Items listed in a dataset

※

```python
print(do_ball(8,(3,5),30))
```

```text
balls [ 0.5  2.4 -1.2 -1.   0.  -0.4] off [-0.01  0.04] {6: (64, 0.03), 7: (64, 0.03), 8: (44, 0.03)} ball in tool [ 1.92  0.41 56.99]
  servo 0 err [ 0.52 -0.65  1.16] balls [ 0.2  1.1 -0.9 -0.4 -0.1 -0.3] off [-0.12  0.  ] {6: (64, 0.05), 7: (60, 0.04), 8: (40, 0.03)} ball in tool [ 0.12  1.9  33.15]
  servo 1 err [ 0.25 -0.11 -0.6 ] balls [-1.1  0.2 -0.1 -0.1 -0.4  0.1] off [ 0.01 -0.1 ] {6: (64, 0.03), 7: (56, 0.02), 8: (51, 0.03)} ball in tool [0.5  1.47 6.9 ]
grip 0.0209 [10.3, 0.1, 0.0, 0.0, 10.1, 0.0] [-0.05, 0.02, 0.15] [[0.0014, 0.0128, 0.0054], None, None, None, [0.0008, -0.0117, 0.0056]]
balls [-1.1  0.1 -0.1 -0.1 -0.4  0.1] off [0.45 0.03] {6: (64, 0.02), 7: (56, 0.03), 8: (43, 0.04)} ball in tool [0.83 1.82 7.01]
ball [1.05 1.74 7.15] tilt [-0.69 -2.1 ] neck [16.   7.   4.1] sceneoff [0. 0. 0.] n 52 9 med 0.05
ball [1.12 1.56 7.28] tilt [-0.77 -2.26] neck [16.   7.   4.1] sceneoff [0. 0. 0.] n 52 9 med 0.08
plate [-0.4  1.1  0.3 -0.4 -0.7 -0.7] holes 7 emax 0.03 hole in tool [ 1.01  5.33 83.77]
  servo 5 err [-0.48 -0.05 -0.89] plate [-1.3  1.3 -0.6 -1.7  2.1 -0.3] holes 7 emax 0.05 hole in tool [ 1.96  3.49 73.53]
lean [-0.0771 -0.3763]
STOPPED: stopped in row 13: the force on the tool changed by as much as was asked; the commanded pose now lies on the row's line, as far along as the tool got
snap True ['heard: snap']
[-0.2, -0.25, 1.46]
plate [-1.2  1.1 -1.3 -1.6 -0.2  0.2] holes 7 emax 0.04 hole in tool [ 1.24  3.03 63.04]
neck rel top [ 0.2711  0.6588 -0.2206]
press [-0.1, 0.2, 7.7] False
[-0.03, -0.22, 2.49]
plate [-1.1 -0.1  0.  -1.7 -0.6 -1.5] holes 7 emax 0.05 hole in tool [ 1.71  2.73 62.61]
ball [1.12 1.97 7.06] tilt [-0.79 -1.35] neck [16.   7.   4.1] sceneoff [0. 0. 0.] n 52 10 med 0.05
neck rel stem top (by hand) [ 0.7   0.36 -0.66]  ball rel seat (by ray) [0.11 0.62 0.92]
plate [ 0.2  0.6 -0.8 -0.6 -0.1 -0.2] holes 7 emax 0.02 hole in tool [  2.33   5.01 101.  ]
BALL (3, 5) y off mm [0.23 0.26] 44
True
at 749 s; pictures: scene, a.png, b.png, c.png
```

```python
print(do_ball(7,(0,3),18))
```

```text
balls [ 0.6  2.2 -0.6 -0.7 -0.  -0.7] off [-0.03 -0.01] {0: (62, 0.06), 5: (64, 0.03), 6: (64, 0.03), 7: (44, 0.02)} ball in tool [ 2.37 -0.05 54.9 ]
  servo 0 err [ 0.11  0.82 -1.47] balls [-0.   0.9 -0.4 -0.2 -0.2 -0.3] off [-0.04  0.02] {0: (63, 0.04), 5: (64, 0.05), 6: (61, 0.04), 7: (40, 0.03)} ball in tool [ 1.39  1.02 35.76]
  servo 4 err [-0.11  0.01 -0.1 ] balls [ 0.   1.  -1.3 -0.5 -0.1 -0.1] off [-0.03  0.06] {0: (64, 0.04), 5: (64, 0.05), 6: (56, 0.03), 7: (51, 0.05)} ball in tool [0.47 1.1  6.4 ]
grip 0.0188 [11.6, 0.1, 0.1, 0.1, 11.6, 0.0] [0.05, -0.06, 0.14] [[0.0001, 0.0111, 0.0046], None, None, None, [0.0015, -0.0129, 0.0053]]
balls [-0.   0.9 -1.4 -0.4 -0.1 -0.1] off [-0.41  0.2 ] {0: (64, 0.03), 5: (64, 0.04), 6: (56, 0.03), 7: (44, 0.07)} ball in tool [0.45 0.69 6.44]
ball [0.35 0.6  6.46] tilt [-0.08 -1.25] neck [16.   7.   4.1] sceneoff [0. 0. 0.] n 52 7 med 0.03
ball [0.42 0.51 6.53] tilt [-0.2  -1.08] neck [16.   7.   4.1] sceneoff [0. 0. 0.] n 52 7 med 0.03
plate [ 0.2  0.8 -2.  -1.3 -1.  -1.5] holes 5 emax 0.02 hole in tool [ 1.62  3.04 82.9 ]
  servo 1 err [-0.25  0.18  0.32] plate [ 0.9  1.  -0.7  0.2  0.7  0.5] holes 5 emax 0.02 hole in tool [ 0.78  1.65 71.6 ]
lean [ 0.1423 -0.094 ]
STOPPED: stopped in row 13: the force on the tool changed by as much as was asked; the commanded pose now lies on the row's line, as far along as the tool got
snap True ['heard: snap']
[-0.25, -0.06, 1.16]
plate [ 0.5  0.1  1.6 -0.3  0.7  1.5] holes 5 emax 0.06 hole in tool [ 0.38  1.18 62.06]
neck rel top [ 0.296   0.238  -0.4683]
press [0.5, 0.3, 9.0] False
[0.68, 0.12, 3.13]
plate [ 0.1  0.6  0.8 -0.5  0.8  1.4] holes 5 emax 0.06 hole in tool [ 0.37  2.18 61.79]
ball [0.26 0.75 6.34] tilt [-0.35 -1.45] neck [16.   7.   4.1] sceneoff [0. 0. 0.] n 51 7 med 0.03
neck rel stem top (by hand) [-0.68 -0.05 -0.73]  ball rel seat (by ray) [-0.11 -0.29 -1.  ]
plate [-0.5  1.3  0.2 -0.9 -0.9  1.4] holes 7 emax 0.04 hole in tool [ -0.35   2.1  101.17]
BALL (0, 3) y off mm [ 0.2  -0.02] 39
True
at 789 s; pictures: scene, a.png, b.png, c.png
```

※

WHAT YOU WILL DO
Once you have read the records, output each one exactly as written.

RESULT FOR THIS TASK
```python
print(do_ball(8,(3,5),30))
```

```text
balls [ 0.5  2.4 -1.2 -1.   0.  -0.4] off [-0.01  0.04] {6: (64, 0.03), 7: (64, 0.03), 8: (44, 0.03)} ball in tool [ 1.92  0.41 56.99]
  servo 0 err [ 0.52 -0.65  1.16] balls [ 0.2  1.1 -0.9 -0.4 -0.1 -0.3] off [-0.12  0.  ] {6: (64, 0.05), 7: (60, 0.04), 8: (40, 0.03)} ball in tool [ 0.12  1.9  33.15]
  servo 1 err [ 0.25 -0.11 -0.6 ] balls [-1.1  0.2 -0.1 -0.1 -0.4  0.1] off [ 0.01 -0.1 ] {6: (64, 0.03), 7: (56, 0.02), 8: (51, 0.03)} ball in tool [0.5  1.47 6.9 ]
grip 0.0209 [10.3, 0.1, 0.0, 0.0, 10.1, 0.0] [-0.05, 0.02, 0.15] [[0.0014, 0.0128, 0.0054], None, None, None, [0.0008, -0.0117, 0.0056]]
balls [-1.1  0.1 -0.1 -0.1 -0.4  0.1] off [0.45 0.03] {6: (64, 0.02), 7: (56, 0.03), 8: (43, 0.04)} ball in tool [0.83 1.82 7.01]
ball [1.05 1.74 7.15] tilt [-0.69 -2.1 ] neck [16.   7.   4.1] sceneoff [0. 0. 0.] n 52 9 med 0.05
ball [1.12 1.56 7.28] tilt [-0.77 -2.26] neck [16.   7.   4.1] sceneoff [0. 0. 0.] n 52 9 med 0.08
plate [-0.4  1.1  0.3 -0.4 -0.7 -0.7] holes 7 emax 0.03 hole in tool [ 1.01  5.33 83.77]
  servo 5 err [-0.48 -0.05 -0.89] plate [-1.3  1.3 -0.6 -1.7  2.1 -0.3] holes 7 emax 0.05 hole in tool [ 1.96  3.49 73.53]
lean [-0.0771 -0.3763]
STOPPED: stopped in row 13: the force on the tool changed by as much as was asked; the commanded pose now lies on the row's line, as far along as the tool got
snap True ['heard: snap']
[-0.2, -0.25, 1.46]
plate [-1.2  1.1 -1.3 -1.6 -0.2  0.2] holes 7 emax 0.04 hole in tool [ 1.24  3.03 63.04]
neck rel top [ 0.2711  0.6588 -0.2206]
press [-0.1, 0.2, 7.7] False
[-0.03, -0.22, 2.49]
plate [-1.1 -0.1  0.  -1.7 -0.6 -1.5] holes 7 emax 0.05 hole in tool [ 1.71  2.73 62.61]
ball [1.12 1.97 7.06] tilt [-0.79 -1.35] neck [16.   7.   4.1] sceneoff [0. 0. 0.] n 52 10 med 0.05
neck rel stem top (by hand) [ 0.7   0.36 -0.66]  ball rel seat (by ray) [0.11 0.62 0.92]
plate [ 0.2  0.6 -0.8 -0.6 -0.1 -0.2] holes 7 emax 0.02 hole in tool [  2.33   5.01 101.  ]
BALL (3, 5) y off mm [0.23 0.26] 44
True
at 749 s; pictures: scene, a.png, b.png, c.png
```

```python
print(do_ball(7,(0,3),18))
```

```text
balls [ 0.6  2.2 -0.6 -0.7 -0.  -0.7] off [-0.03 -0.01] {0: (62, 0.06), 5: (64, 0.03), 6: (64, 0.03), 7: (44, 0.02)} ball in tool [ 2.37 -0.05 54.9 ]
  servo 0 err [ 0.11  0.82 -1.47] balls [-0.   0.9 -0.4 -0.2 -0.2 -0.3] off [-0.04  0.02] {0: (63, 0.04), 5: (64, 0.05), 6: (61, 0.04), 7: (40, 0.03)} ball in tool [ 1.39  1.02 35.76]
  servo 4 err [-0.11  0.01 -0.1 ] balls [ 0.   1.  -1.3 -0.5 -0.1 -0.1] off [-0.03  0.06] {0: (64, 0.04), 5: (64, 0.05), 6: (56, 0.03), 7: (51, 0.05)} ball in tool [0.47 1.1  6.4 ]
grip 0.0188 [11.6, 0.1, 0.1, 0.1, 11.6, 0.0] [0.05, -0.06, 0.14] [[0.0001, 0.0111, 0.0046], None, None, None, [0.0015, -0.0129, 0.0053]]
balls [-0.   0.9 -1.4 -0.4 -0.1 -0.1] off [-0.41  0.2 ] {0: (64, 0.03), 5: (64, 0.04), 6: (56, 0.03), 7: (44, 0.07)} ball in tool [0.45 0.69 6.44]
ball [0.35 0.6  6.46] tilt [-0.08 -1.25] neck [16.   7.   4.1] sceneoff [0. 0. 0.] n 52 7 med 0.03
ball [0.42 0.51 6.53] tilt [-0.2  -1.08] neck [16.   7.   4.1] sceneoff [0. 0. 0.] n 52 7 med 0.03
plate [ 0.2  0.8 -2.  -1.3 -1.  -1.5] holes 5 emax 0.02 hole in tool [ 1.62  3.04 82.9 ]
  servo 1 err [-0.25  0.18  0.32] plate [ 0.9  1.  -0.7  0.2  0.7  0.5] holes 5 emax 0.02 hole in tool [ 0.78  1.65 71.6 ]
lean [ 0.1423 -0.094 ]
STOPPED: stopped in row 13: the force on the tool changed by as much as was asked; the commanded pose now lies on the row's line, as far along as the tool got
snap True ['heard: snap']
[-0.25, -0.06, 1.16]
plate [ 0.5  0.1  1.6 -0.3  0.7  1.5] holes 5 emax 0.06 hole in tool [ 0.38  1.18 62.06]
neck rel top [ 0.296   0.238  -0.4683]
press [0.5, 0.3, 9.0] False
[0.68, 0.12, 3.13]
plate [ 0.1  0.6  0.8 -0.5  0.8  1.4] holes 5 emax 0.06 hole in tool [ 0.37  2.18 61.79]
ball [0.26 0.75 6.34] tilt [-0.35 -1.45] neck [16.   7.   4.1] sceneoff [0. 0. 0.] n 51 7 med 0.03
neck rel stem top (by hand) [-0.68 -0.05 -0.73]  ball rel seat (by ray) [-0.11 -0.29 -1.  ]
plate [-0.5  1.3  0.2 -0.9 -0.9  1.4] holes 7 emax 0.04 hole in tool [ -0.35   2.1  101.17]
BALL (0, 3) y off mm [ 0.2  -0.02] 39
True
at 789 s; pictures: scene, a.png, b.png, c.png
```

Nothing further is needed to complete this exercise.